Uganda’s Gold rush: Costing the nation its next generation
The River Okame, which lies 500 kilometres from Kampala, Uganda’s capital, keeps a very public secret on its banks. The Gold veins that spurn most of the country’s eastern region enter into its banks, and have spurned a dirty illegal industry, that has seen fathers abandon families and children abandon school in the search for an easy payout.
The River Okame is found in Buteba sub-county Busia district on the border with Kenya.
Busia district is one of the 4 gold mining districts in Eastern Uganda the others being Namayingo, Bugiri and Mayuge districts. And in Busia every morning, 10-year-old Joseph Mangeni stands barefoot on the banks of this river filtering gold in one of its muddy streams.
Mangeni does not go to school and is actually employed by his father in their small gold mining Business.
His father Antonio Masinde, says that the ten-year-old regularly attends school, something neighbours and teachers in Ajuket primary school, dispute and reject as a lie.
It’s just business
One of the teachers Annette Nekesa says that most boys in the school have abandoned education, and actually prefer to work in the gold mines.
“[In] gold mining, they get quick money unlike at school where teachers want them to pay money for scholastic materials and food,” Nekesa says.
She says, there is nothing in Buteba sub-county and other rural areas, which can keep students in school since the teachers and parents, who would have encouraged them to seek education, are also involved in gold mining.
This is the environment that has forced over 2.7 million children in Uganda into children labour and according to a report by Uganda’s ministry of gender, labour and social development, Joseph Mangeni, is one of the 1.7 million who are involved in the most hazardous form of Child labour.
A Crime everyone ignores
It’s illegal for children under the age of 12 to work in Uganda, according to the country’s 2006 Employment Act.
Children ages 12 to 14 can engage in light work, under adult supervision, during daytime hours after school.
Government officials can also prohibit children from working if they choose to do so in writing.
On the other hand, Uganda’s children act states that children should not take part in employment or activities that endanger their health, education or development.

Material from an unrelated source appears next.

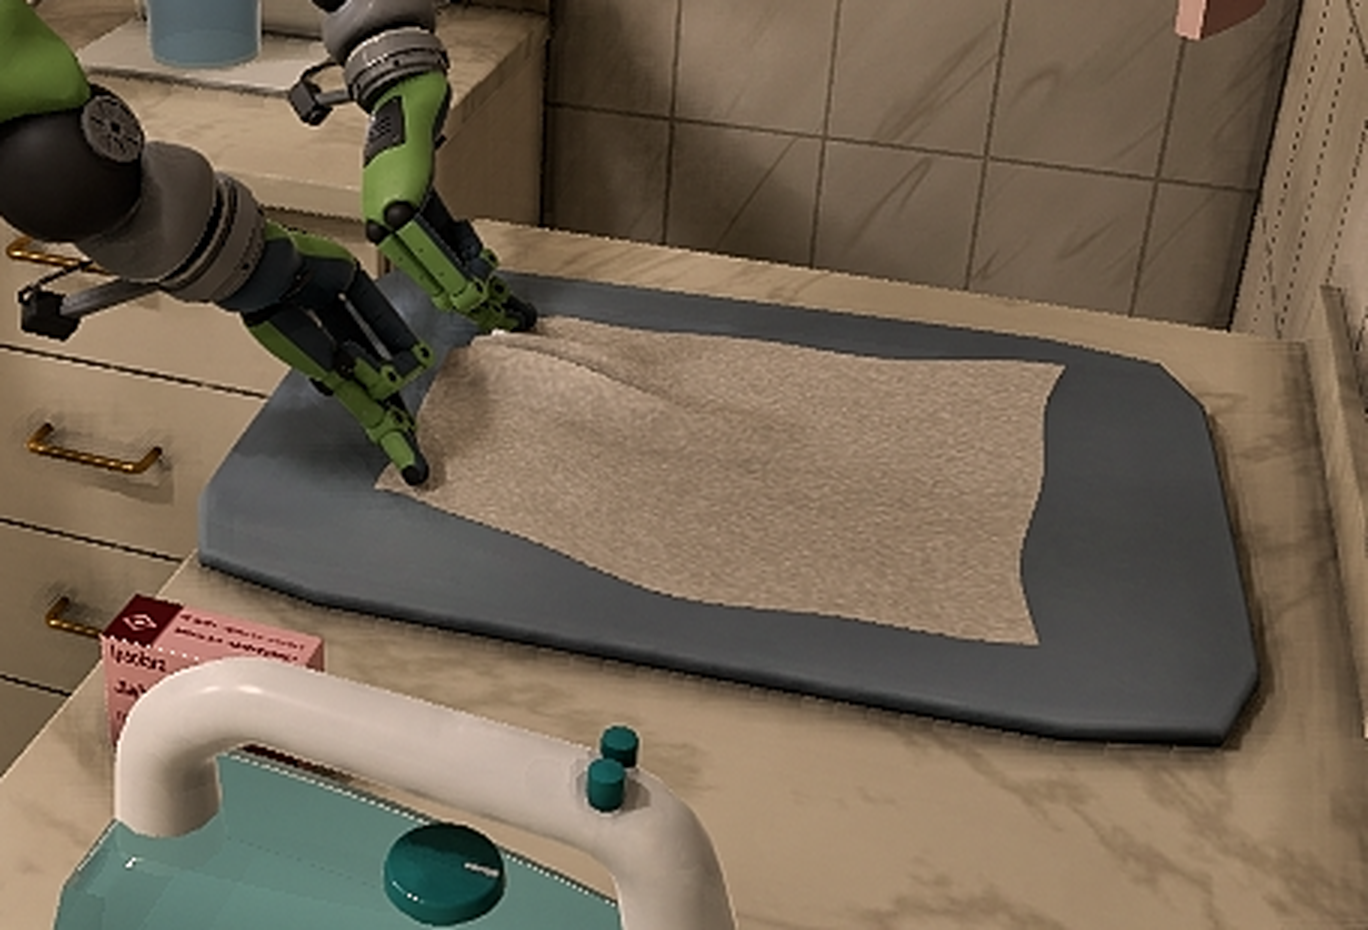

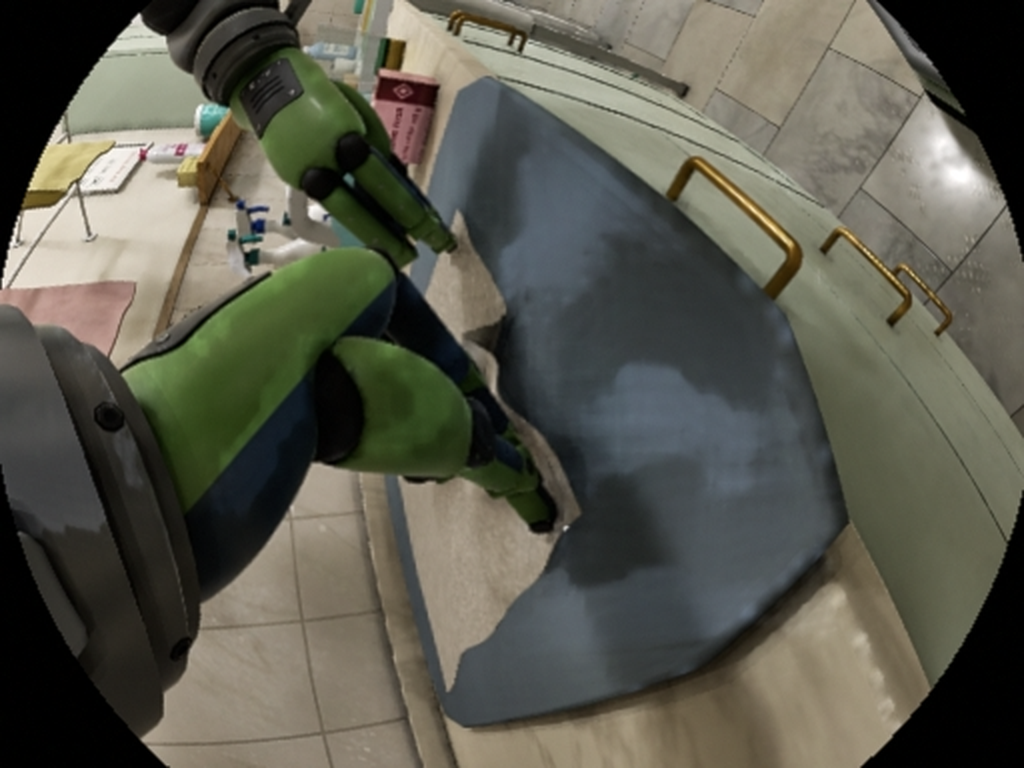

Anybody who exposes children to these activities would be jailed for 6 months and also subjected to a fine.
However, this fine print appears to have been ignored when it comes to the illegal and unregulated artisanal mining industry.
Research done by the Netherland based Centre for Research on Multinational Corporations (SOMO) found that of the 50,000 artisanal miners in Uganda; over 30 percent are children.

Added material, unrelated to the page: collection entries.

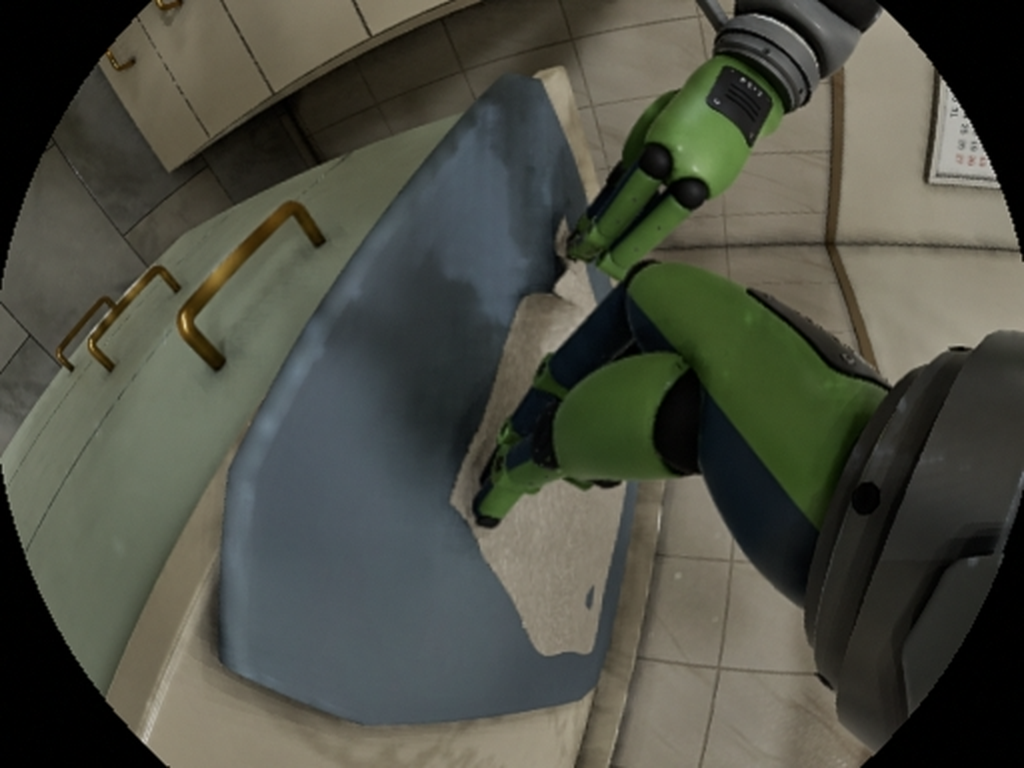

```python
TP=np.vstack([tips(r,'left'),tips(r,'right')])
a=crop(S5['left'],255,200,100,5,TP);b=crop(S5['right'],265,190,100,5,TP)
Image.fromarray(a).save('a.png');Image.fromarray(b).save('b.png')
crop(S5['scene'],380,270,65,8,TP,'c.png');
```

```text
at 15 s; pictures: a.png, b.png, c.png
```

This means that there are over 15,000 Ugandan children are involved in artisanal mining, an illegal industry that produces over 2.8 tonnes of gold per year.
The majority of Uganda’s artisanal gold mining is unlicensed and the production is therefore not reflected in national statistics.

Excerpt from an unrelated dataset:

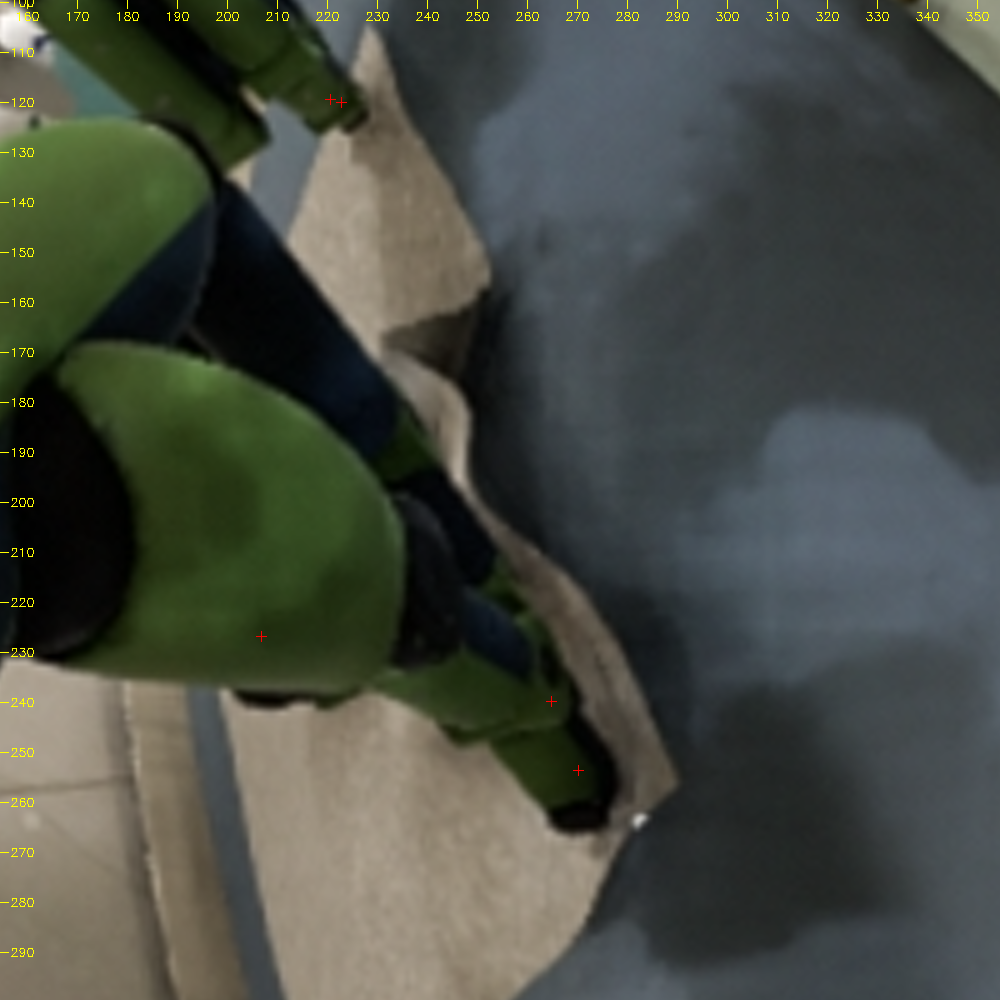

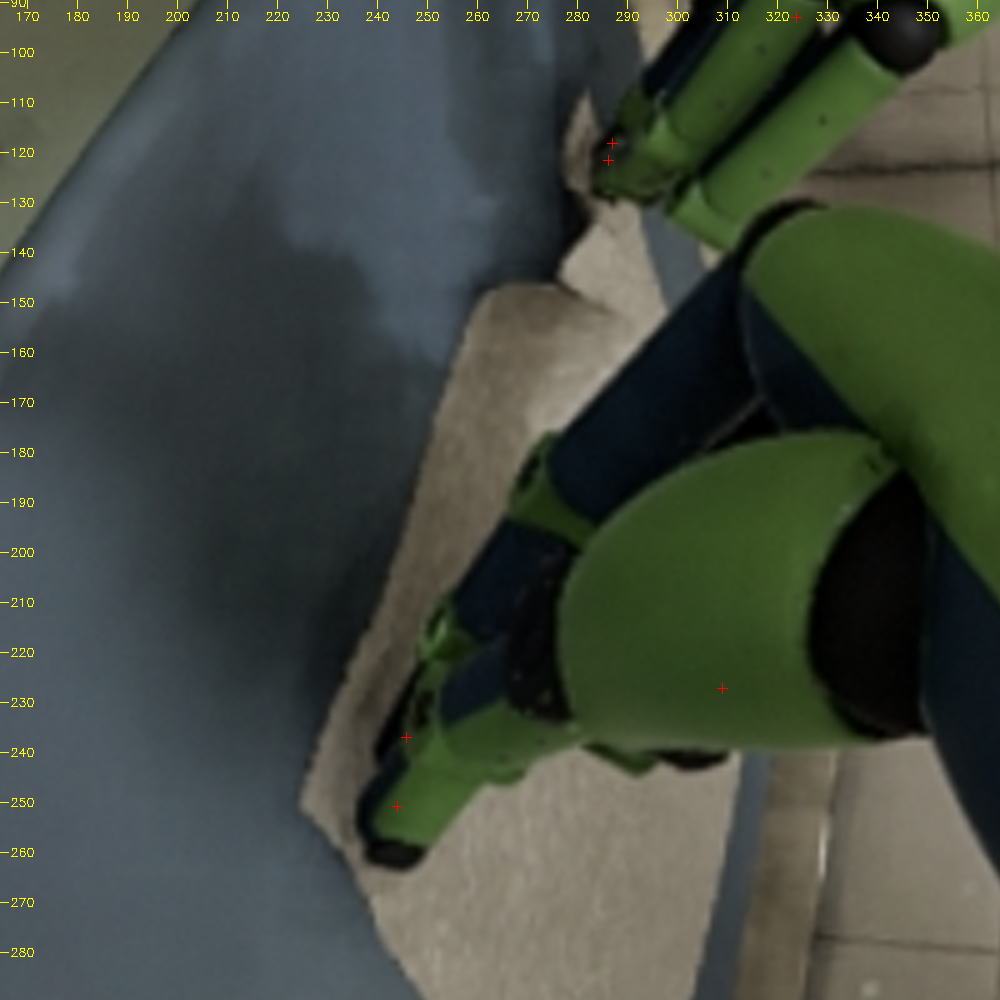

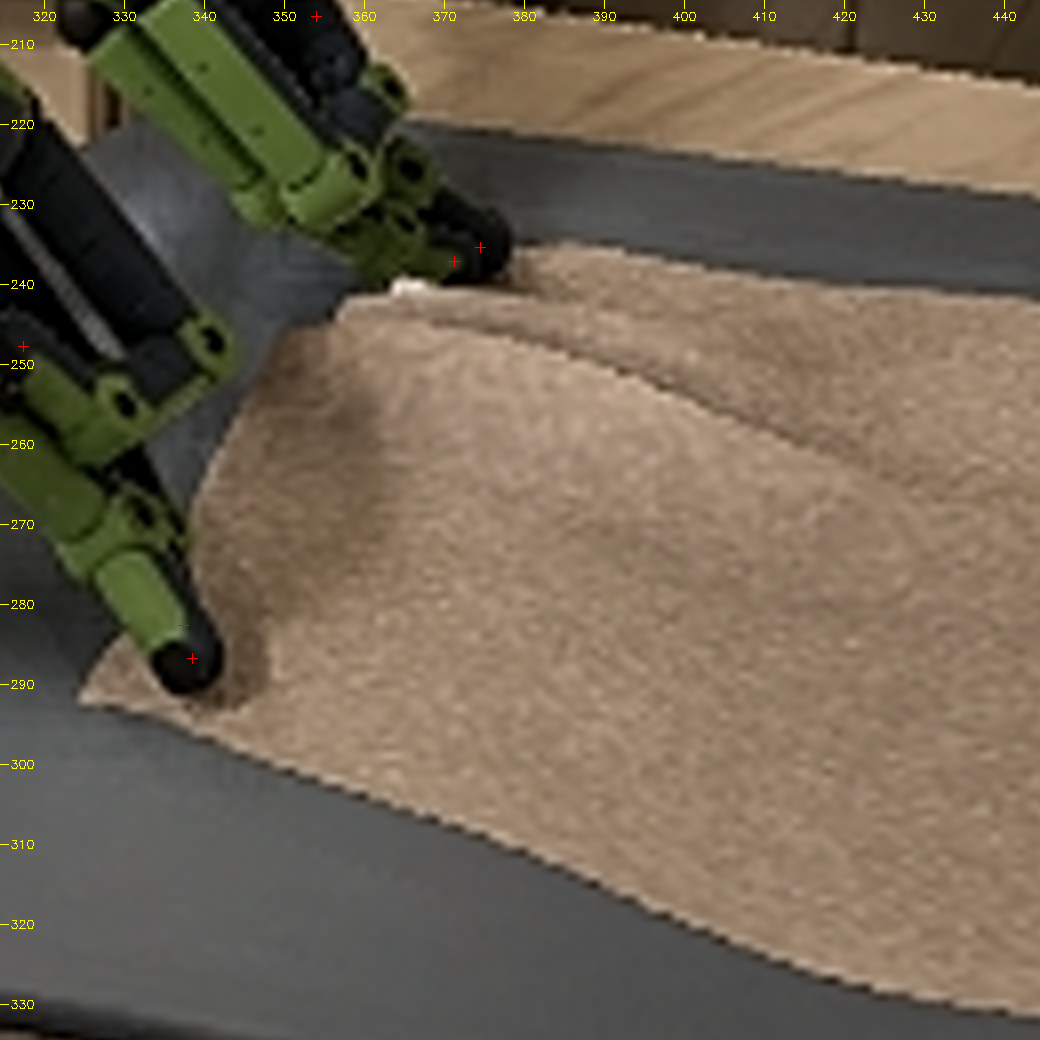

Uganda’s industrial mines closed down in the 1970s and today most of the gold coming out of Uganda is mined illegally and then the bulk is exported to the United Arab Emirates.
When I was allowed to speak to Joseph by his parents, we took a long walk and during this walk, Joseph who spoke in his native Samia language (widely spoken on the Kenya- Uganda border) said he actually doesn’t miss going to school with his friends because all his friends work in the mines, and they even play together when their parents don’t assign them work.
Asked why he likes to work in the mines, Joseph said he gets paid and every day he gets to buy anything he wants with the money he is given, and he doesn’t have to beg anyone for money.
Joseph walks to the mining site a distance of about 5 kilometres every morning. At the site, Joseph says his father assigns him and his mother with the job of grinding the gold rocks he digs from underground into dust, then they use mercury or cyanide is used to make the gold dust in the tailings stick together into one piece. The pieces are then burnt to purify the gold.
The purified piece is then weighed and sold to waiting middlemen who always hang around the mines waiting to buy from whoever hits a jackpot.
Joseph and his family like many of their neighbours are artisanal miners.
This means that they don’t have mining location licences that everyone needs to be able to mine explore minerals in Uganda.
According to the Commissioner in charge of the Eastern region at Uganda’s department of geological survey and mines (DGSM) Nathan Mutsesya, Artisanal miners/small-scale miners are not legally recognized by the law in Uganda.
‘’In Uganda, all minerals no matter where they are, belong to the government, and people who own land that has minerals only have surface rights on that land and need a license from the government to mine what is underground’’ He says.
The government conveniently ignores artisanal miners because they do not have the capacity to exhaust all the gold in the ground.
However, because these districts have no job or business opportunities the economic activity in itself offers a way out for many.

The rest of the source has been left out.